The number of record hot days in Australia has doubled in the last 60 years. And with climate change, heatwaves are becoming hotter, lasting longer and happening more frequently.
The 2009 heatwave that preceded the Black Saturday bushfires was responsible for 374 deaths in Victoria, more than double the number of deaths caused by the fires.
The real dangers of climate change are not in the average changes to temperature but in the extreme changes. Even small increases in the number and severity of extreme events such as heatwaves have big health, economic and environmental consequences.
The Victorian Government supports businesses and communities to deal with climate change through its Climate Change Adaption Plan 2017–2020. Understanding how vulnerable the Victorian economy is to heatwaves helps planners and policymakers to better prioritise and invest in strategies that help people adapt to climate extremes.

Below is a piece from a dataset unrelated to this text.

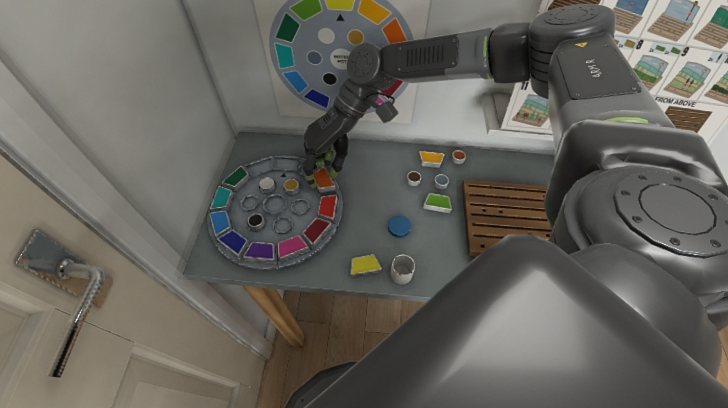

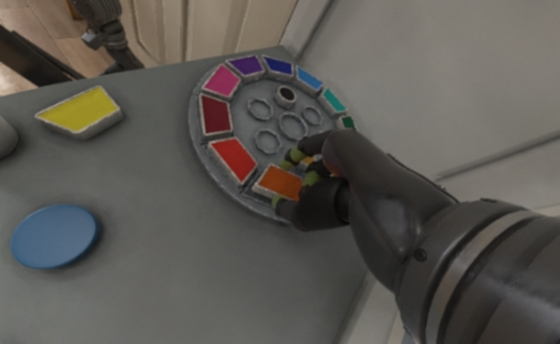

Natural Capital Economics was engaged by the Victorian Government to assess how vulnerable different sectors of the economy – agriculture, construction, electricity, health, manufacturing, mining, tourism, transport, water – are to heatwaves.

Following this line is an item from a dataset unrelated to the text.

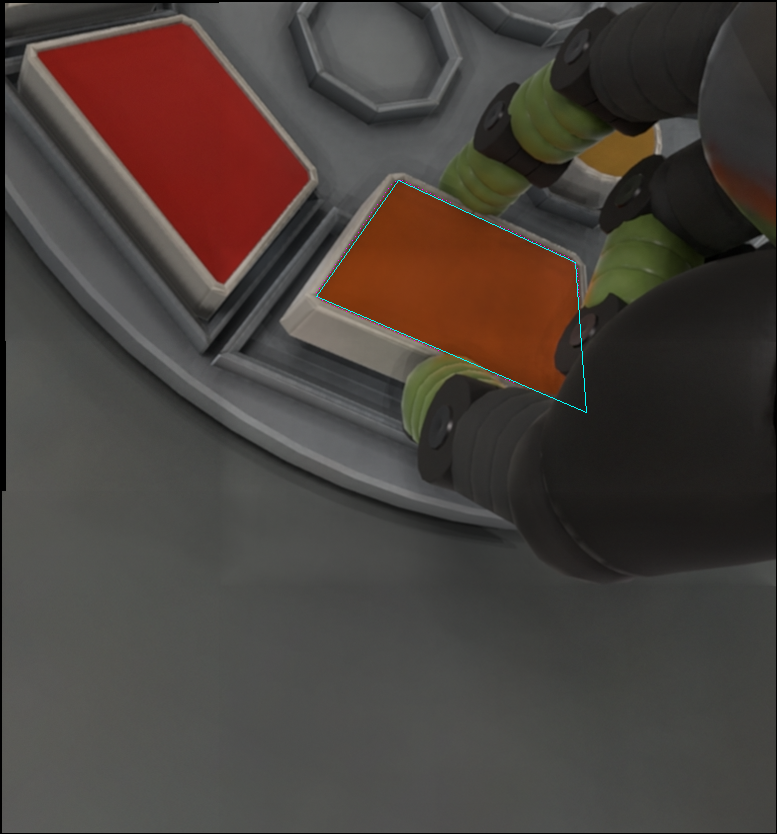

Melbourne is likely to suffer more heatwaves with climate change (Photo: Creative Commons)
Agriculture and construction sectors most vulnerable to extreme heatwaves
We measured how vulnerable the Victorian economy was to heatwaves by using the United Nations and World Bank’s Damage and Loss Assessment methodology.
We looked at the impacts of severe, extreme and very extreme heatwaves under Victoria’s current economic structure in 11 regions.
The Bureau of Meteorology defines a heatwave as being three or more continuous days of high maximum and minimum temperatures that are unusual for that location. In our study, we defined the severity of heatwaves for use in our modelling as:
- severe, a heatwave that would typically only occur once every 2 years
- extreme, a heatwave that would typically only occur once every 25 years
- very extreme, a heatwave that would typically only occur once every 110 years (similar to the worst on record).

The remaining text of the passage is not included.